But the Catholic Church’s values are not “the values of the culture” and are not reported well in the secular press,” Atwell added. Church communication in all its forms is the “primary vehicle for taking our voice as individuals and the church” and telling “the good stories within a diocese and make them known to more people.”
Support for Catholic communications comes from U.S. Conference of Catholic Bishops’ Catholic Communication Campaign. In most diocese, the annual collection to support the CCC will be taken at Masses June 1 and 2, which is World Communications Day.
“The mission to proclaim the Gospel, entrusted by Jesus to the apostles, has been carried to us today through our baptism. We continue to share the good news and help one another encounter Christ through all available means — whether it be through the internet, radio, television or another form of communication,” said Bishop Gregory J. Hartmayer of Savannah, Georgia, chairman of the USCCB Committee on Communications’ Subcommittee on the Catholic Communication Campaign.
He made the comments in a statement urging U.S. Catholics to help with this mission by giving to the CCC collection. The subcommittee oversees the collection and an annual CCC grants program.

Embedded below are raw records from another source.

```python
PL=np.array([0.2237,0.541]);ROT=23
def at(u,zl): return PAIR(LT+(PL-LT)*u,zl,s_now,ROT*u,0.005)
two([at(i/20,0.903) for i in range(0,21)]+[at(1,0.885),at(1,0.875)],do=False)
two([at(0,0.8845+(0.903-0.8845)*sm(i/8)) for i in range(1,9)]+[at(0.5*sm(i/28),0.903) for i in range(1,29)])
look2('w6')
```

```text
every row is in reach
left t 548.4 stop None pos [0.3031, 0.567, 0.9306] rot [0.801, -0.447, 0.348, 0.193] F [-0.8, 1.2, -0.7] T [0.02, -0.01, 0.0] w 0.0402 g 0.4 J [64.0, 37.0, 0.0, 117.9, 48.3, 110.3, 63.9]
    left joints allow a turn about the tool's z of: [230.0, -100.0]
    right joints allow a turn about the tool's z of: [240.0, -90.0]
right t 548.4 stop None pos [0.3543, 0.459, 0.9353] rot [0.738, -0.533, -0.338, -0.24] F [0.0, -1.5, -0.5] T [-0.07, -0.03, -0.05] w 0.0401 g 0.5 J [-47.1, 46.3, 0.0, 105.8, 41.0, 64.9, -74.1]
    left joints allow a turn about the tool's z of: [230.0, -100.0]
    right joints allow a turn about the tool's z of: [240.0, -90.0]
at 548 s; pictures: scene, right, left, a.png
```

Fifty percent of funds collected for the CCC remain in each diocese to support local communications efforts. The other half is used to support national projects in the United States and in developing countries around the world.
On the national level, the CCC supports the production of daily video Scripture reflections featured on the USCCB website that are viewed daily by millions of people and a YouTube channel that has 23,000 subscribers. The USCCB’s website — www.usccb.org — is itself supported by the CCC; it served 17.5 million users last year.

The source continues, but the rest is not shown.